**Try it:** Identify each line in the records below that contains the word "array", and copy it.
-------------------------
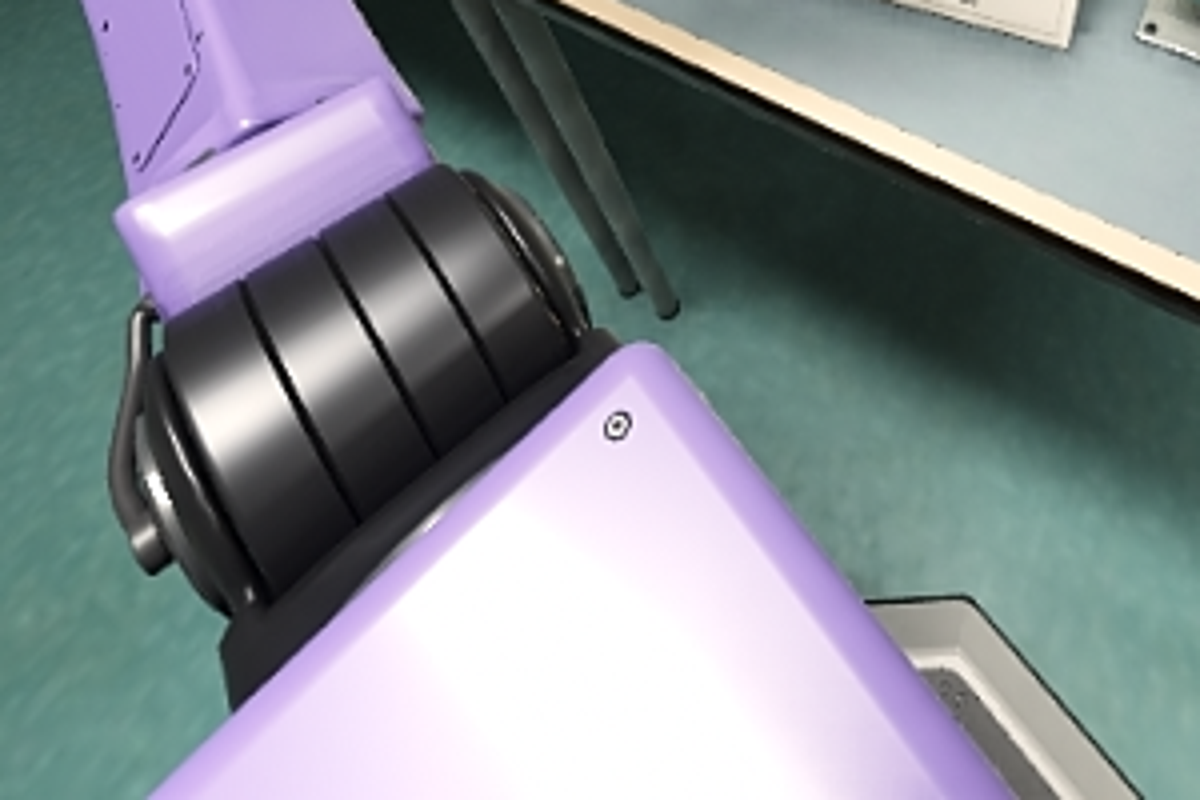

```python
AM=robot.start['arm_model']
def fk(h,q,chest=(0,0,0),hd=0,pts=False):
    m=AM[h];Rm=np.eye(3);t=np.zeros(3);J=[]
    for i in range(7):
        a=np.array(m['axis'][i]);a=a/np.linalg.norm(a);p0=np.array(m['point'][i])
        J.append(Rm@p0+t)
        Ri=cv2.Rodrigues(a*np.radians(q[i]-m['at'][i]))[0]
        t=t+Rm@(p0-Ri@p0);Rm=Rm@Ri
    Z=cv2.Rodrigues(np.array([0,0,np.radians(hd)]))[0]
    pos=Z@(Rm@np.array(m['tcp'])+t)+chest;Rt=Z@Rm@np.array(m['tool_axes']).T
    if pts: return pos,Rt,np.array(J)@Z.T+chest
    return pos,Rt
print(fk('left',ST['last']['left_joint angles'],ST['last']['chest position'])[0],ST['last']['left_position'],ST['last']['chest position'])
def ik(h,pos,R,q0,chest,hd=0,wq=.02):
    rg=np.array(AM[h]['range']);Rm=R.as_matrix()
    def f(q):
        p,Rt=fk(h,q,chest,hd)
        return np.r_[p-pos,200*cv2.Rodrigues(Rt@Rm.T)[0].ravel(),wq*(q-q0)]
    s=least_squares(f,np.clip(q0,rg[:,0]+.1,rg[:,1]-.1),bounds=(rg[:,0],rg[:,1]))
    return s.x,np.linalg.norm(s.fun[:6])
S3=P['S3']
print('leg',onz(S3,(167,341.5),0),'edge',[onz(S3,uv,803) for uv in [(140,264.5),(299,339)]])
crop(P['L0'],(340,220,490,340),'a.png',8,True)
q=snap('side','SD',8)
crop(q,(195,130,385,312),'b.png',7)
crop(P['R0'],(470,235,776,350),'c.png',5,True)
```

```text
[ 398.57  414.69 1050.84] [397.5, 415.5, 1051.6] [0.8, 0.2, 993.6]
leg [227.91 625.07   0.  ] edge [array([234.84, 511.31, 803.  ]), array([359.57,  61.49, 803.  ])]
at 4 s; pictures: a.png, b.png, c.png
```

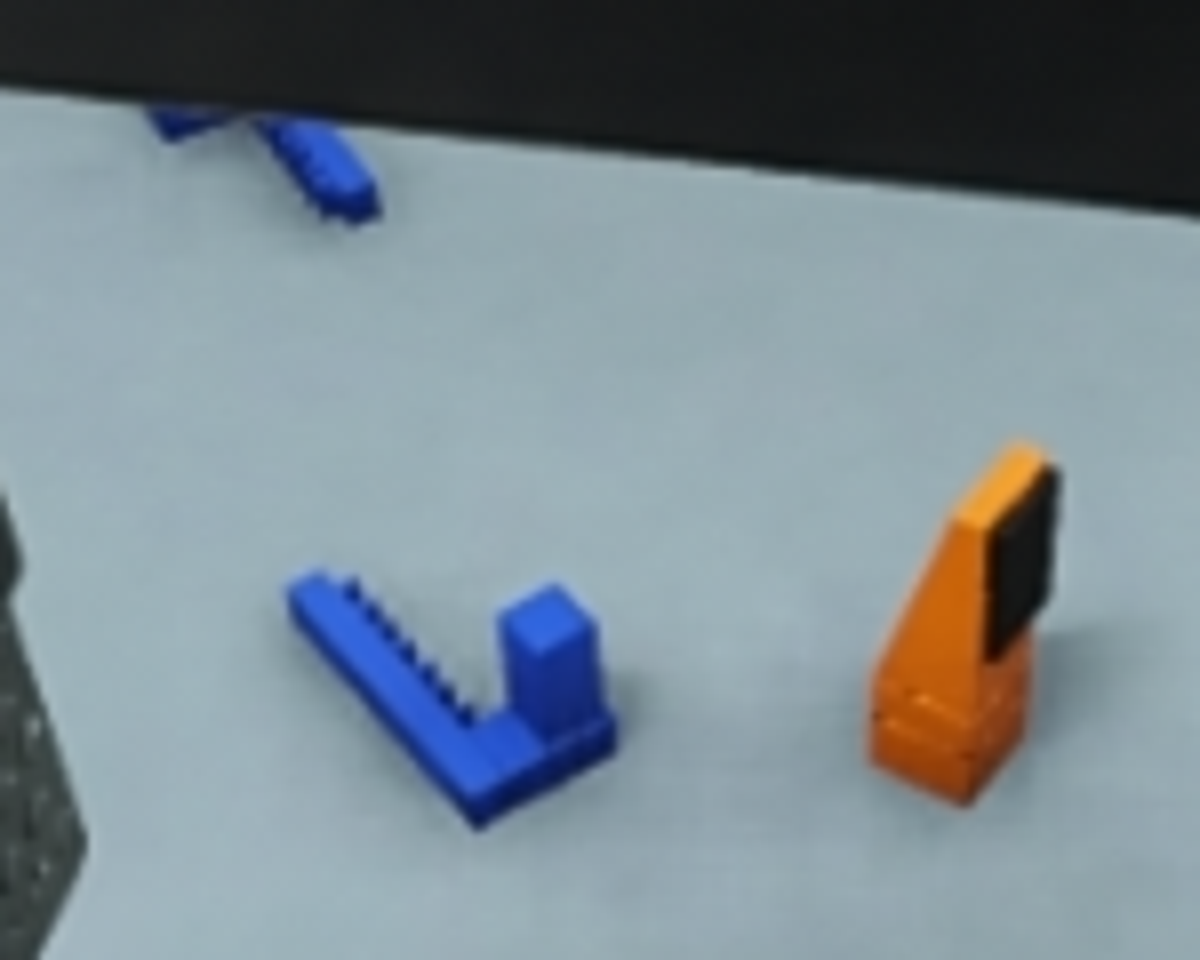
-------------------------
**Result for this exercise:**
        a=np.array(m['axis'][i]);a=a/np.linalg.norm(a);p0=np.array(m['point'][i])
    Z=cv2.Rodrigues(np.array([0,0,np.radians(hd)]))[0]
    pos=Z@(Rm@np.array(m['tcp'])+t)+chest;Rt=Z@Rm@np.array(m['tool_axes']).T
    if pts: return pos,Rt,np.array(J)@Z.T+chest
    rg=np.array(AM[h]['range']);Rm=R.as_matrix()
leg [227.91 625.07   0.  ] edge [array([234.84, 511.31, 803.  ]), array([359.57,  61.49, 803.  ])]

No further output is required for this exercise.